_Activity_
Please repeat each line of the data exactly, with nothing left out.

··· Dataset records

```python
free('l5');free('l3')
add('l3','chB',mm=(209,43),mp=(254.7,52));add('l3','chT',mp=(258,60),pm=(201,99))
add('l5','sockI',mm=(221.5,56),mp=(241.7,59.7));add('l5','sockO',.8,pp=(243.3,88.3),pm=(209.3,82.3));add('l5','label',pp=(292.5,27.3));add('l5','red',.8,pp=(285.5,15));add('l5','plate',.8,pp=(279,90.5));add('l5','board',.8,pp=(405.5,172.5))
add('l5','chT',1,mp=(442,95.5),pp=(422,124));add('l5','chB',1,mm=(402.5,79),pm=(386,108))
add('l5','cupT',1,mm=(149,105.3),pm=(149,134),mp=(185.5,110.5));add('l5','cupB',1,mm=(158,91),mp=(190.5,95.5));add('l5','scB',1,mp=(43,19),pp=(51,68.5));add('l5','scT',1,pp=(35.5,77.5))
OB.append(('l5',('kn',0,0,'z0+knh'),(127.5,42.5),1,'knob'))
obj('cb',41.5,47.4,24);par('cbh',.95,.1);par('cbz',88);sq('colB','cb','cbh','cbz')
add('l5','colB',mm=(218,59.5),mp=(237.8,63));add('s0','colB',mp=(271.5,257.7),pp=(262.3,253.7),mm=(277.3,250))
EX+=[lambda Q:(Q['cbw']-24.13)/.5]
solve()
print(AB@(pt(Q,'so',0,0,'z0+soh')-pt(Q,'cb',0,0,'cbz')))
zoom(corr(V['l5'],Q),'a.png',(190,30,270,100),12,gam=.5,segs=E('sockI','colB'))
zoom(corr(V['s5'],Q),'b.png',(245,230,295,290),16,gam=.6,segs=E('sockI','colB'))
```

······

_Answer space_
```python
free('l5');free('l3')
add('l3','chB',mm=(209,43),mp=(254.7,52));add('l3','chT',mp=(258,60),pm=(201,99))
add('l5','sockI',mm=(221.5,56),mp=(241.7,59.7));add('l5','sockO',.8,pp=(243.3,88.3),pm=(209.3,82.3));add('l5','label',pp=(292.5,27.3));add('l5','red',.8,pp=(285.5,15));add('l5','plate',.8,pp=(279,90.5));add('l5','board',.8,pp=(405.5,172.5))
add('l5','chT',1,mp=(442,95.5),pp=(422,124));add('l5','chB',1,mm=(402.5,79),pm=(386,108))
add('l5','cupT',1,mm=(149,105.3),pm=(149,134),mp=(185.5,110.5));add('l5','cupB',1,mm=(158,91),mp=(190.5,95.5));add('l5','scB',1,mp=(43,19),pp=(51,68.5));add('l5','scT',1,pp=(35.5,77.5))
OB.append(('l5',('kn',0,0,'z0+knh'),(127.5,42.5),1,'knob'))
obj('cb',41.5,47.4,24);par('cbh',.95,.1);par('cbz',88);sq('colB','cb','cbh','cbz')
add('l5','colB',mm=(218,59.5),mp=(237.8,63));add('s0','colB',mp=(271.5,257.7),pp=(262.3,253.7),mm=(277.3,250))
EX+=[lambda Q:(Q['cbw']-24.13)/.5]
solve()
print(AB@(pt(Q,'so',0,0,'z0+soh')-pt(Q,'cb',0,0,'cbz')))
zoom(corr(V['l5'],Q),'a.png',(190,30,270,100),12,gam=.5,segs=E('sockI','colB'))
zoom(corr(V['s5'],Q),'b.png',(245,230,295,290),16,gam=.6,segs=E('sockI','colB'))
```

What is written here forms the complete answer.